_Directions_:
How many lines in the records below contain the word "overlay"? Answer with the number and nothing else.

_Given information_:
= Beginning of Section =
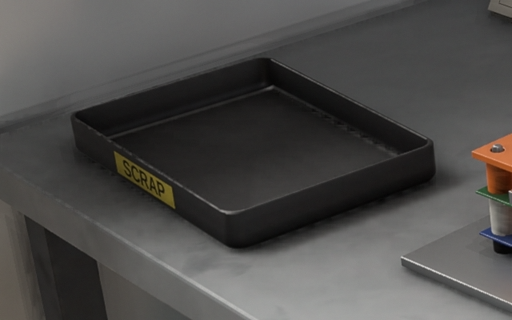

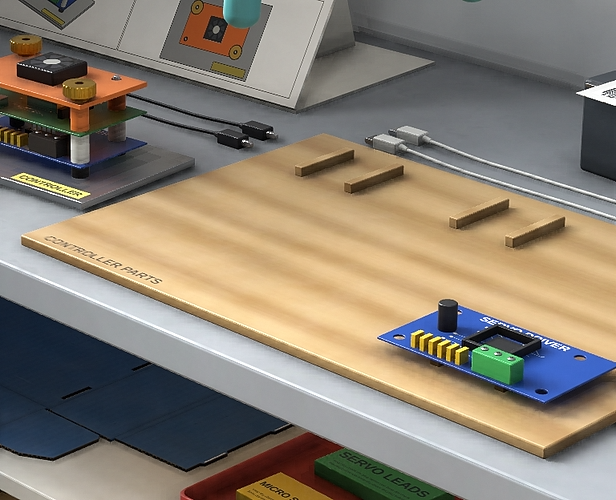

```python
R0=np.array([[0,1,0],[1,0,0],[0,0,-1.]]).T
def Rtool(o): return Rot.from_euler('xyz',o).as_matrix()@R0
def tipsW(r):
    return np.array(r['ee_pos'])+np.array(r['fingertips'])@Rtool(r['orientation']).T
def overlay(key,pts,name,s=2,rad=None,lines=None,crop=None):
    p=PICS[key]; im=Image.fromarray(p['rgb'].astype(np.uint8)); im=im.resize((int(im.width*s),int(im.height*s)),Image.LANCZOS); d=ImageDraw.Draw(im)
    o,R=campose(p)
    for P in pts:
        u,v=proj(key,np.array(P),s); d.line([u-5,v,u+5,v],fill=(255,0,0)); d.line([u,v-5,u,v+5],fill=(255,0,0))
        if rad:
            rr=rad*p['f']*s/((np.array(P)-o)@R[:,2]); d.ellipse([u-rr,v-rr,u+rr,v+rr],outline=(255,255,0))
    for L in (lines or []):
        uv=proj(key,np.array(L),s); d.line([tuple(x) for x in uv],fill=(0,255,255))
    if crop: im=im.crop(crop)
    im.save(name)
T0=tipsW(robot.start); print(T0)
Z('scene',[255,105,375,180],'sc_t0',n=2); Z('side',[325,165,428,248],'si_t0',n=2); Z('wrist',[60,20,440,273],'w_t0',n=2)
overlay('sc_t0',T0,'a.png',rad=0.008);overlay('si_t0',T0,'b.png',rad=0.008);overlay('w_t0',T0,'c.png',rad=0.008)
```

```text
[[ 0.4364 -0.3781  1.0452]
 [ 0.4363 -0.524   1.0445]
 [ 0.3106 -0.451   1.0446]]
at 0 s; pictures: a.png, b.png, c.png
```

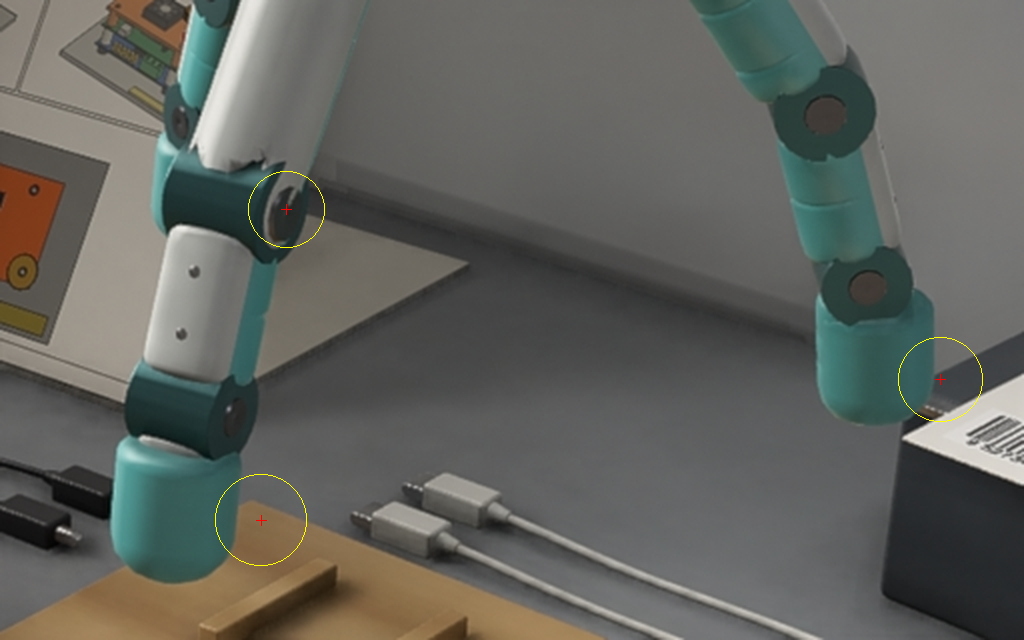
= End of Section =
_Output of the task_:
2